Fluctuating hydrodynamics of multispecies reactive mixtures

TL;DR

This paper develops a computational framework for fluctuating hydrodynamics in reactive multi-species mixtures, comparing stochastic chemistry models and validating results against theoretical predictions, highlighting the impact of chemical reactions on fluctuations.

Contribution

It introduces a numerical scheme for inhomogeneous reactive flows and compares two stochastic chemistry models, advancing the understanding of fluctuations in reactive mixtures.

Findings

Good agreement with theory validates the formulation.

Chemical reactions suppress long-range correlations.

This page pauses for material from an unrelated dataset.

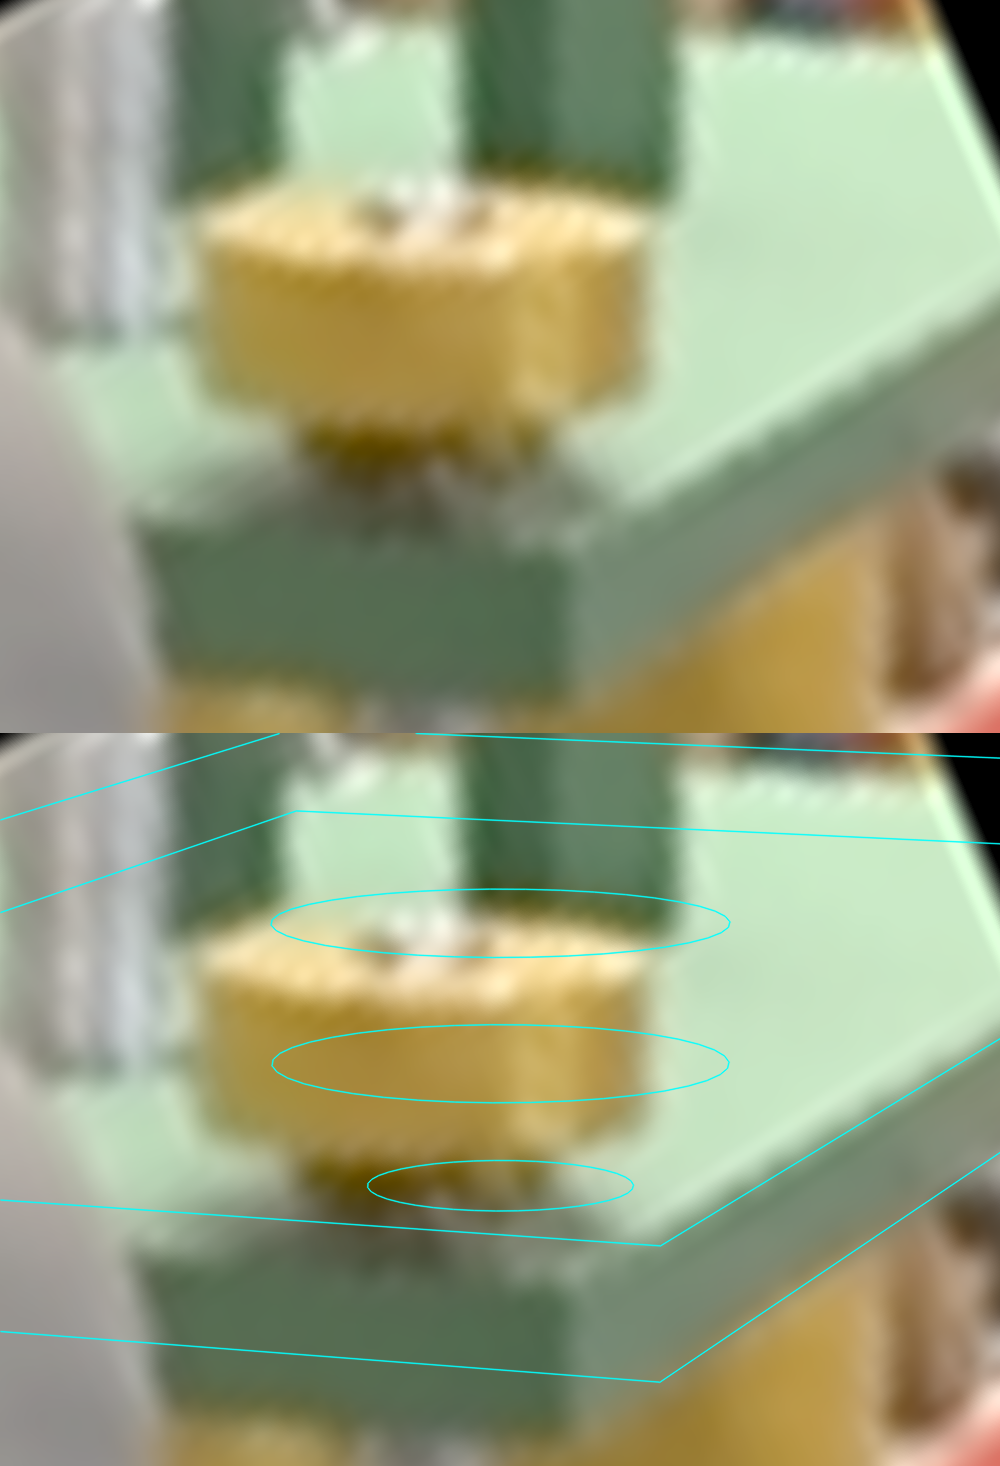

Spontaneous fluctuations enhance pattern formation.

Abstract

We formulate and study computationally the fluctuating compressible Navier-Stokes equations for reactive multi-species fluid mixtures. We contrast two different expressions for the covariance of the stochastic chemical production rate in the Langevin formulation of stochastic chemistry, and compare both of them to predictions of the chemical Master Equation for homogeneous well-mixed systems close to and far from thermodynamic equilibrium. We develop a numerical scheme for inhomogeneous reactive flows, based on our previous methods for non-reactive mixtures [K. Balakrishnan, A. L. Garcia, A. Donev and J. B. Bell, Phys. Rev. E 89:013017, 2014]. We study the suppression of non-equilibrium long-ranged correlations of concentration fluctuations by chemical reactions, as well as the enhancement of pattern formation by spontaneous fluctuations. Good agreement with available theory demonstrates that the formulation is robust and a useful tool in the study of fluctuations in reactive multi-species fluids. At the same time, several problems with Langevin formulations of stochastic chemistry are identified, suggesting that future work should examine combining Langevin and Master Equation descriptions of hydrodynamic and chemical fluctuations.